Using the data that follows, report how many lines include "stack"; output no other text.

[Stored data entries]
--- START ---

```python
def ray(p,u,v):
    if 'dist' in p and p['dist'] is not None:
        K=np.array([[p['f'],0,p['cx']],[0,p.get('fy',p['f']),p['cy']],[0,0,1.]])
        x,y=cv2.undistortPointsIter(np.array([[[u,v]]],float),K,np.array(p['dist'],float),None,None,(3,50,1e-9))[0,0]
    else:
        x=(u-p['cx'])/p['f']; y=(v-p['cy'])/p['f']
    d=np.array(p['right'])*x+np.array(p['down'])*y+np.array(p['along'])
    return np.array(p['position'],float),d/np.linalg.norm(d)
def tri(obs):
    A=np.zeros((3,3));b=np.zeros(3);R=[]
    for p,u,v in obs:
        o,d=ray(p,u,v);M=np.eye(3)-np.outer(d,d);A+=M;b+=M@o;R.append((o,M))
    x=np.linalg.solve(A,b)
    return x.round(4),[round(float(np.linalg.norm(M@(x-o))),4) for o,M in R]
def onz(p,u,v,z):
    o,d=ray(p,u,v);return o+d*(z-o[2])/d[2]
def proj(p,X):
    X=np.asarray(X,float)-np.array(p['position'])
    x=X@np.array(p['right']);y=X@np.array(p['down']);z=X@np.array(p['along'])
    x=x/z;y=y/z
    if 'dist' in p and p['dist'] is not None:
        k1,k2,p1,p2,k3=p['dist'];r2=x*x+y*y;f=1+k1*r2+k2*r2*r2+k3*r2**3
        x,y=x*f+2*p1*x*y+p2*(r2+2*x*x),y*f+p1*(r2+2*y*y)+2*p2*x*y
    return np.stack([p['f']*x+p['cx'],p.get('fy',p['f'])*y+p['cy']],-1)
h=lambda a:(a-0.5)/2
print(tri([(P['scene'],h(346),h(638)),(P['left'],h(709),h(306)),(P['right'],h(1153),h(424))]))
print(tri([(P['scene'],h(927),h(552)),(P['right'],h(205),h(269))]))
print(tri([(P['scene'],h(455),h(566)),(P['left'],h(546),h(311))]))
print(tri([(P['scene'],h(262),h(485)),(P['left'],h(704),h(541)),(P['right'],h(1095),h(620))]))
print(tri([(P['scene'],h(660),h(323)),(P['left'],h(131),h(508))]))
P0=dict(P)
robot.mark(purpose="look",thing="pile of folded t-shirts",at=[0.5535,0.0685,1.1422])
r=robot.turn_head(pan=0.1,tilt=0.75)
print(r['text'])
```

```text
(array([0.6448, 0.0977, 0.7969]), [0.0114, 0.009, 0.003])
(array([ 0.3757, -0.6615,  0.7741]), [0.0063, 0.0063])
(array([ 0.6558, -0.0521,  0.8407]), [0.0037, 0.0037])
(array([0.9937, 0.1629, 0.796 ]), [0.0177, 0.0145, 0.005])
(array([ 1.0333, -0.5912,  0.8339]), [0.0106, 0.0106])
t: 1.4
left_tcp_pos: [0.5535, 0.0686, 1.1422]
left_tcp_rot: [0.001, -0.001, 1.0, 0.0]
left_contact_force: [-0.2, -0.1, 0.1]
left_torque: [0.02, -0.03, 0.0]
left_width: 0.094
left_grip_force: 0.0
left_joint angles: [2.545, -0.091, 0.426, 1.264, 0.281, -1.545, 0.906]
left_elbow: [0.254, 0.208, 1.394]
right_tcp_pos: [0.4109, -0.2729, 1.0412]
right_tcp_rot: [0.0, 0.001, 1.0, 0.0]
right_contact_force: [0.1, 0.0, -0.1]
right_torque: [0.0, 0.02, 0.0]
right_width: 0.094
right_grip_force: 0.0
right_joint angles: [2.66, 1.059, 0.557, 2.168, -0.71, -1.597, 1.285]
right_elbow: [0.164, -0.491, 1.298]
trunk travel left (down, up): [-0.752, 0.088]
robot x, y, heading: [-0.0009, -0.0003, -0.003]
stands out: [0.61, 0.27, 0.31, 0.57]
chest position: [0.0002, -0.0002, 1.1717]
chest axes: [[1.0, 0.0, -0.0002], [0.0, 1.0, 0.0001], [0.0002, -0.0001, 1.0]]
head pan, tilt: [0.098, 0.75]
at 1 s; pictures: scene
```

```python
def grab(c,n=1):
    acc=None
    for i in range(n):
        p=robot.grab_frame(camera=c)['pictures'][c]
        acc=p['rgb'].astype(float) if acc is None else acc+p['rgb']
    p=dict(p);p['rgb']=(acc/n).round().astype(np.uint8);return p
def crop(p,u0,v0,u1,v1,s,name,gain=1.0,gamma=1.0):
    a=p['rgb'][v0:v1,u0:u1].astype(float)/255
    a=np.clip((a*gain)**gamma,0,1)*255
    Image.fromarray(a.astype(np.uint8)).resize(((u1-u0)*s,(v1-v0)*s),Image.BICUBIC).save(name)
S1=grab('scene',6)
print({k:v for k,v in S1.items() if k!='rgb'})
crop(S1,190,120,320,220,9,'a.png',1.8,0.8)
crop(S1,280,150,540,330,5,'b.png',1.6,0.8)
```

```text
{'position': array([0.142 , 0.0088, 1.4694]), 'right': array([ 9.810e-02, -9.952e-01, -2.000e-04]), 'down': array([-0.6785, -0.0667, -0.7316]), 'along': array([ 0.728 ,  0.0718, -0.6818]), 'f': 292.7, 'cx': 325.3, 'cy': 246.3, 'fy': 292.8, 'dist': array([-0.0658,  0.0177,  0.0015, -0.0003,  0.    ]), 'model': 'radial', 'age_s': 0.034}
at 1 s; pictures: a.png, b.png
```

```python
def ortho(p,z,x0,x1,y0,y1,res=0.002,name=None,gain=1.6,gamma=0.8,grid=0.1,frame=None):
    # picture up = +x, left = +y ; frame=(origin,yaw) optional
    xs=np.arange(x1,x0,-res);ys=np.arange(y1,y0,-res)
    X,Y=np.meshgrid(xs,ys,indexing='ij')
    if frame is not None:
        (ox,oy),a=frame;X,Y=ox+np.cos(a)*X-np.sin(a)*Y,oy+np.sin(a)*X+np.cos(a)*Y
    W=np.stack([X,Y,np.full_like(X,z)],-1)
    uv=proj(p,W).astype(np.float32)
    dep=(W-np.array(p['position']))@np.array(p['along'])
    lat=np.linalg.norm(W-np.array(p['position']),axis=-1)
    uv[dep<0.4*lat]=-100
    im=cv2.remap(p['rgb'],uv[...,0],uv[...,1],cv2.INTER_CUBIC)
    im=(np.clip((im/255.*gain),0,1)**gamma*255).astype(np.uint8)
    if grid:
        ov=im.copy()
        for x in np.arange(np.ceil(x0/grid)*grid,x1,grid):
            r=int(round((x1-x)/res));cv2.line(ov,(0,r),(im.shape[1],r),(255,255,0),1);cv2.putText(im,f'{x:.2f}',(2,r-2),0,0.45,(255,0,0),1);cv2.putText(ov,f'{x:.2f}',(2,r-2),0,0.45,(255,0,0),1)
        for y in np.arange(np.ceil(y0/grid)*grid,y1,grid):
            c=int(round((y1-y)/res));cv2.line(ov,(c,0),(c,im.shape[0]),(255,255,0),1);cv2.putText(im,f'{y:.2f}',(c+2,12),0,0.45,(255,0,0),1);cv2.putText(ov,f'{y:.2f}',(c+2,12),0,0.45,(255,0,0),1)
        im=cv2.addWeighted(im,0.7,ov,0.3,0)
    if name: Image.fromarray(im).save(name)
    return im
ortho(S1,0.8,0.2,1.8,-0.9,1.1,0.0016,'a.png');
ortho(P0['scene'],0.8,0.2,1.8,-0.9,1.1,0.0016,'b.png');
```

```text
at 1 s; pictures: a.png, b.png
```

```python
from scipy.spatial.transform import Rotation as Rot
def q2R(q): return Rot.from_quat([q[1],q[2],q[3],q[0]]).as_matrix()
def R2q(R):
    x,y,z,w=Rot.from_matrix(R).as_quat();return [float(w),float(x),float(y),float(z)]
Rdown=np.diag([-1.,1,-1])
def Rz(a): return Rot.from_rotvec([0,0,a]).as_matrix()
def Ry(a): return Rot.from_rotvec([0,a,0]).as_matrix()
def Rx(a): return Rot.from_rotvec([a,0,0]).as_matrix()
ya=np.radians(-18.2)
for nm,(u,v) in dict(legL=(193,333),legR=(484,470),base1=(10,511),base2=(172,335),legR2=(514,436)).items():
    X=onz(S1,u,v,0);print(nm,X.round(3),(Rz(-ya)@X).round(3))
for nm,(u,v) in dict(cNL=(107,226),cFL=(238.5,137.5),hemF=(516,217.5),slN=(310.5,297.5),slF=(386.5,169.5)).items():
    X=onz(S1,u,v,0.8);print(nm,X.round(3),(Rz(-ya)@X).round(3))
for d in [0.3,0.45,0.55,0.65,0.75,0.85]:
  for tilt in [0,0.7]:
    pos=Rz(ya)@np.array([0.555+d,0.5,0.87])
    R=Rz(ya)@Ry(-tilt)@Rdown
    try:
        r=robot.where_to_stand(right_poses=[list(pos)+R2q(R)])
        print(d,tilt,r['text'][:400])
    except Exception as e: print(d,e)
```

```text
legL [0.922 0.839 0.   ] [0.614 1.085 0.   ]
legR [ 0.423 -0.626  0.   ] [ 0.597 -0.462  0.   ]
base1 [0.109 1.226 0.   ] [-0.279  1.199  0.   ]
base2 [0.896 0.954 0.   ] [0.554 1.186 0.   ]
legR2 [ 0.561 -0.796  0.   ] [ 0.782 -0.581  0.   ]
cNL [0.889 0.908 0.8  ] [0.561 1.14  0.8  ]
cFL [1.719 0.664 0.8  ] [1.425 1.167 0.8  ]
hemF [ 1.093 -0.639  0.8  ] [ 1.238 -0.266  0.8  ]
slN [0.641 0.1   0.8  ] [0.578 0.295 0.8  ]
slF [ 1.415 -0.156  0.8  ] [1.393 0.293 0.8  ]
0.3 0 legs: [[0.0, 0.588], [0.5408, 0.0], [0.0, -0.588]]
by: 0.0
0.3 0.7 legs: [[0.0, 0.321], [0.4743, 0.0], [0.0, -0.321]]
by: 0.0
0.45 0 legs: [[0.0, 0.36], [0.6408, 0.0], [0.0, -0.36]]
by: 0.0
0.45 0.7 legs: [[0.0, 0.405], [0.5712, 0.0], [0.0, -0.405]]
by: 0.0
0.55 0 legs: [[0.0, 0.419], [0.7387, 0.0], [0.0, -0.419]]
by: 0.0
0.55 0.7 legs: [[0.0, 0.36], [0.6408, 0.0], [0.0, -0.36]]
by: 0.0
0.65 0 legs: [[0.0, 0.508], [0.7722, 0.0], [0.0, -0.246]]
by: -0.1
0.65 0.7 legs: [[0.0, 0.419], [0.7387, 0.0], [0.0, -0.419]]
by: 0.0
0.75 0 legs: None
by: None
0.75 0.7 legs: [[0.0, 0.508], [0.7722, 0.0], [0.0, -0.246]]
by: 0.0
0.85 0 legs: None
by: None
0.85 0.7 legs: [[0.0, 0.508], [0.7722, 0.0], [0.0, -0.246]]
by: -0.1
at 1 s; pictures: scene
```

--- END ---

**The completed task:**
2